In MIMO we talked a lot about receive antenna diversity or transmit antenna diversity. The more diversity you have, the easier it is to fight channel fading. Diversity is characterized by the number of independent fading branches or paths (paths). The next important term is the data pipeline. This term comes from fluid dynamics. Pipes are used to transport water to tanks / reservoirs. The greater the number of pipes, the more water will enter the tank / reservoir. This is similar to the data pipeline, but the similarity with fluid dynamics is over. Consider the case where there are two pipes between the transmitter and the receiver.
Increasing the bandwidth is not the only way to get more capacity from the technology. You can have multiple channels in the same bandwidth. Essentially, this is MIMO (Multiple Input Multiple Output). MIMO is multiple channels in space-time. These channels are on the same bandwidth, but in some respects they are quite different from each other (eg spatially oriented or some encoded "signatures") so they qualify as separate channels . Then, under ideal conditions, the capacity of these individual channels (MIMO stream) is added. Shannon's bondage still applies. So far, this equation was not that simple, so the channel is a matrix of individual MIMO streams and the capacity is a vector addition of each capacity. However, it is important that this constraint is applied. I did not infringe it
Large MIMO (Multiple Input Multiple Output) antennas use multiple antennas and multi - user MIMO (MU - MIMO) to increase sector throughput and capacity density. Each antenna is individually controlled and can be embedded in the radio transceiver assembly. Nokia claims that the capacity of the 64-Tx / 64-Rx antenna system has increased five-fold.
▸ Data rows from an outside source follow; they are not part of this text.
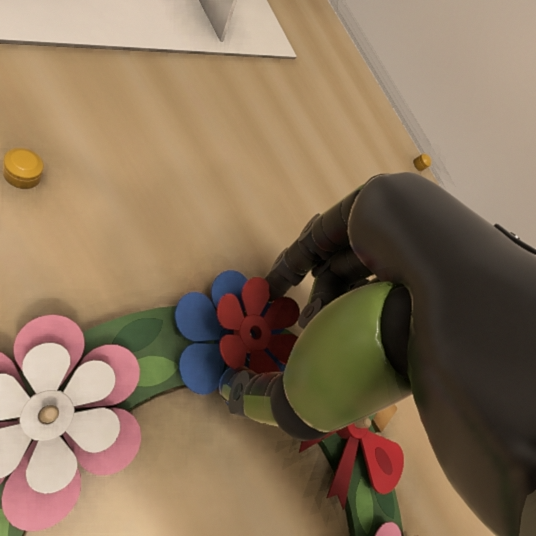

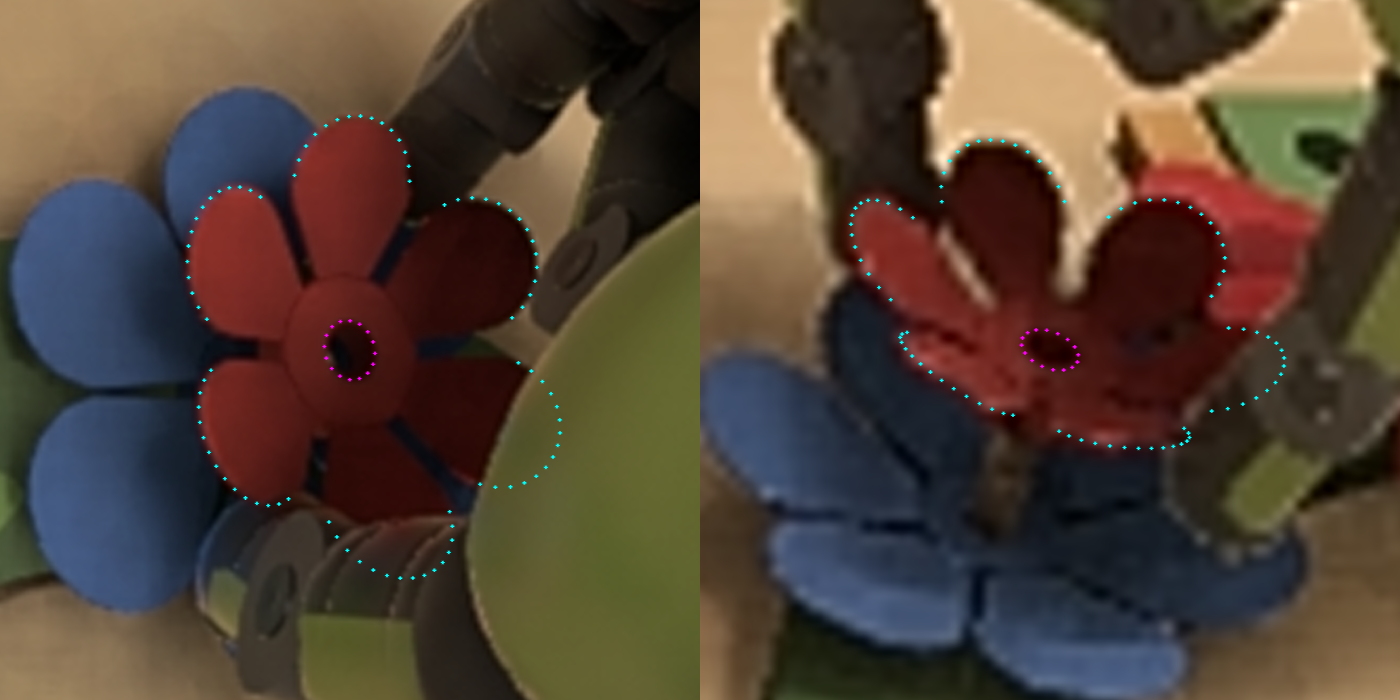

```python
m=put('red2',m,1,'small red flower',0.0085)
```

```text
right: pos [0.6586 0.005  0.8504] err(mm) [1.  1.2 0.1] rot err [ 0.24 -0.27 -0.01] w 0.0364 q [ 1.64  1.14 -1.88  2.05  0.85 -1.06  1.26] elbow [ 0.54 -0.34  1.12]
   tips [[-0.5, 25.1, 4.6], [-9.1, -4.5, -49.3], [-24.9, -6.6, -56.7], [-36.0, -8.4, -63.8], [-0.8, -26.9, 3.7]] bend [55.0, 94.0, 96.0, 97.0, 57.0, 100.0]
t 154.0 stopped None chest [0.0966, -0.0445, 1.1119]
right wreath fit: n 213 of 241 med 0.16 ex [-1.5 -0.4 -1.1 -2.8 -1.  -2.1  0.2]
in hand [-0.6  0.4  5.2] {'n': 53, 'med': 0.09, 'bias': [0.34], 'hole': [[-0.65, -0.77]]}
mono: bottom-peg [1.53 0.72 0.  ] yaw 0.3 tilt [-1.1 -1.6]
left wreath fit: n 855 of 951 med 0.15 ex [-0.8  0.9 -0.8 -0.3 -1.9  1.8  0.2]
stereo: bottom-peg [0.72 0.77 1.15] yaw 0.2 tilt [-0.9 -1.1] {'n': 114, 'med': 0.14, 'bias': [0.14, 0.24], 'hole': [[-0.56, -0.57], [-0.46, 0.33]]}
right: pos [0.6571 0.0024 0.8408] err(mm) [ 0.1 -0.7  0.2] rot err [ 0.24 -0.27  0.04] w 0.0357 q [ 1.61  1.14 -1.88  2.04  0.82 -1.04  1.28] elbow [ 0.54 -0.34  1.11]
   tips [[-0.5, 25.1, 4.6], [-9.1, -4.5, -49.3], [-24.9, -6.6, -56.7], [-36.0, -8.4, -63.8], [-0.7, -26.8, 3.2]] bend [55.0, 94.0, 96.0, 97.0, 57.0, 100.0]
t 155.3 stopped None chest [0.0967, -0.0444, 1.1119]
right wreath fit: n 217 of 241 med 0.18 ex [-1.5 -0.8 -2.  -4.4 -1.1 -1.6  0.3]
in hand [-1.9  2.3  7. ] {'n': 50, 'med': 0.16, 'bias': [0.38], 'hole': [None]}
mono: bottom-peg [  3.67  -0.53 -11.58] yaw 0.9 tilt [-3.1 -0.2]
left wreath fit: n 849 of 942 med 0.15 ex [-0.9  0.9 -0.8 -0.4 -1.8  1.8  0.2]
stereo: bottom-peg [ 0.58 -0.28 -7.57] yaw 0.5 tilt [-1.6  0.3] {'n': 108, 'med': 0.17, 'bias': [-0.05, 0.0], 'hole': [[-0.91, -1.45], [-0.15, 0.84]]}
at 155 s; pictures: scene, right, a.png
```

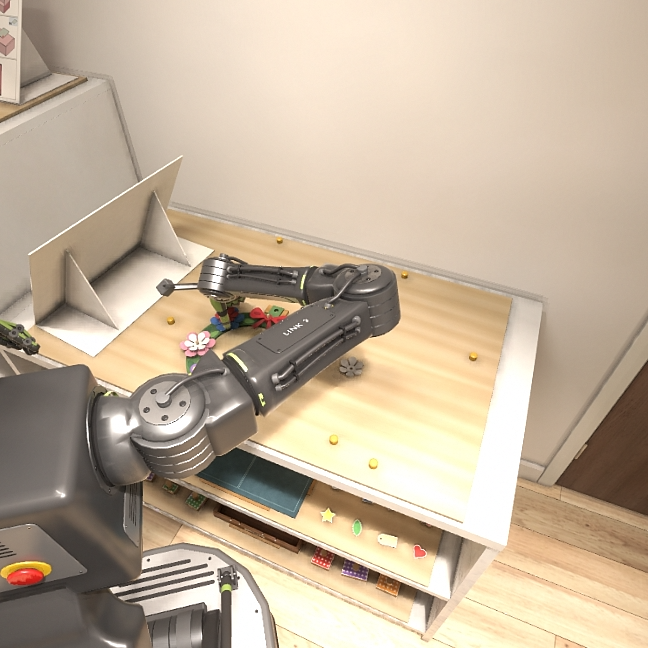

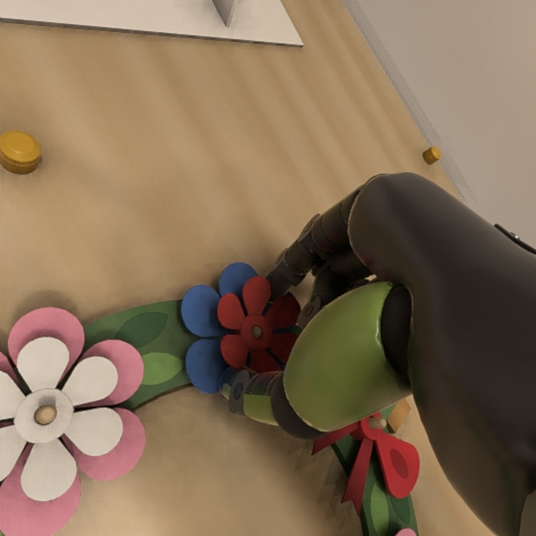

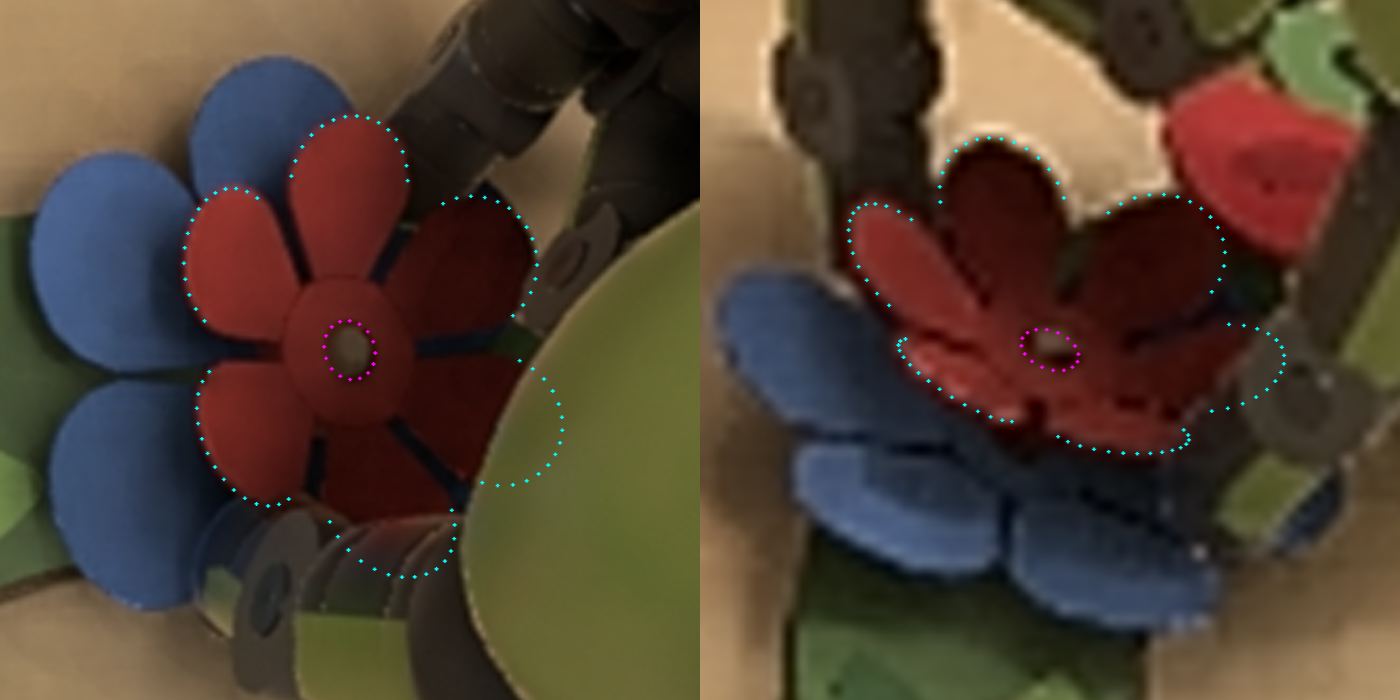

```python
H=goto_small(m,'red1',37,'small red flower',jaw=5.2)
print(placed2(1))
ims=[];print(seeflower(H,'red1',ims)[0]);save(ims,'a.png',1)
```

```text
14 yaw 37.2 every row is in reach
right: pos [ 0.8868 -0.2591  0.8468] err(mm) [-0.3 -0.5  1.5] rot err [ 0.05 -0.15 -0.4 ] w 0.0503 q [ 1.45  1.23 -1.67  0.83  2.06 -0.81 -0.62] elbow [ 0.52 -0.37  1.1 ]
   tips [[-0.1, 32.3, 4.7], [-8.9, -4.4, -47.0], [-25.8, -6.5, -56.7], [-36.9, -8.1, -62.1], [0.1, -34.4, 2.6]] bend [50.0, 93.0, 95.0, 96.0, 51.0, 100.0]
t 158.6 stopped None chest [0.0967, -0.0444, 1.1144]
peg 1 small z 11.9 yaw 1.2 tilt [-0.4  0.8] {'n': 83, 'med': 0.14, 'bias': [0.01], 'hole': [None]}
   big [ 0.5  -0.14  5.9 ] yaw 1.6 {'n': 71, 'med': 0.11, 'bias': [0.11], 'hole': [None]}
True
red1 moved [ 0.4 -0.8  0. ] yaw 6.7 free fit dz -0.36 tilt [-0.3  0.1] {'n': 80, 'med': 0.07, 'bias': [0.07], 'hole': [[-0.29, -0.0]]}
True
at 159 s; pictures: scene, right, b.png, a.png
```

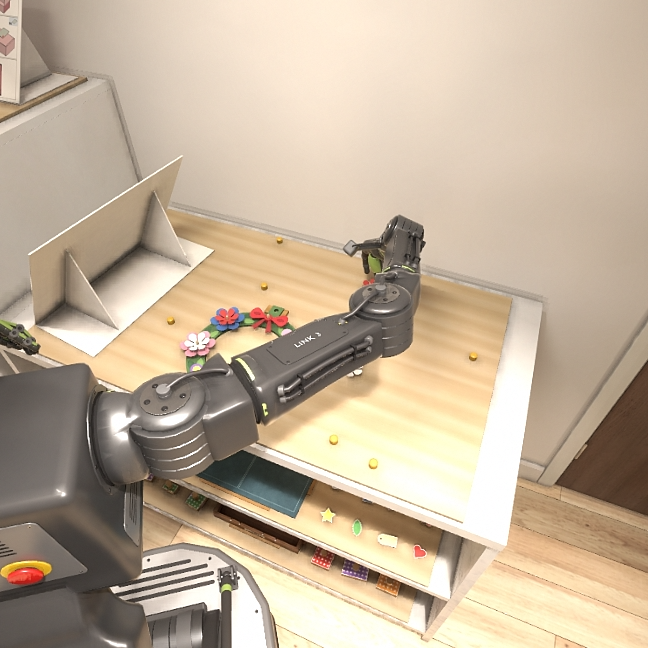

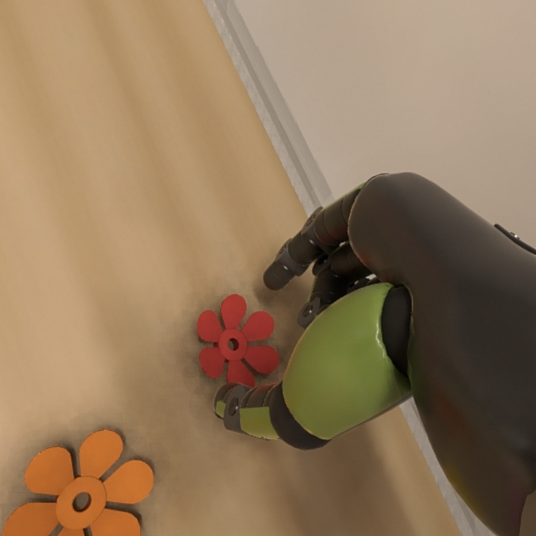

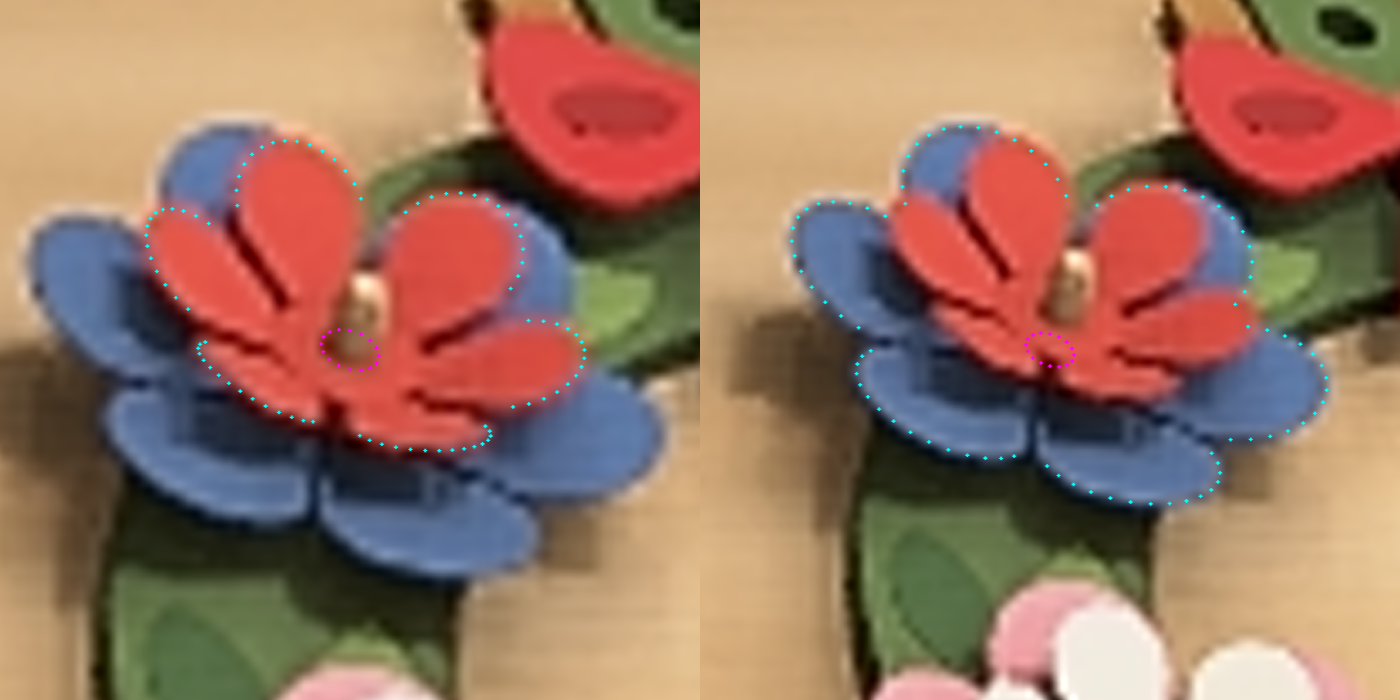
The term "large-scale MIMO" was first created by Dr. Thomas L. Marzetta, researcher of Nokia Bell Labs in 2010, and was launched on 4G network such as Softbank in Japan.
In recent years, antenna technology has achieved incredible improvements, namely Massive MIMO and MU-MIMO. Large-scale MIMO (Multiple Input Multiple Output) technology refers to the idea of equipping a radio transceiver with multiple antennas and has been shown to improve the spectral efficiency of radio links. Massive MIMO essentially extends the MU - MIMO (Multi - User MIMO) concept already popular in LTE networks by increasing the number of antennas far more than the number of simultaneous users.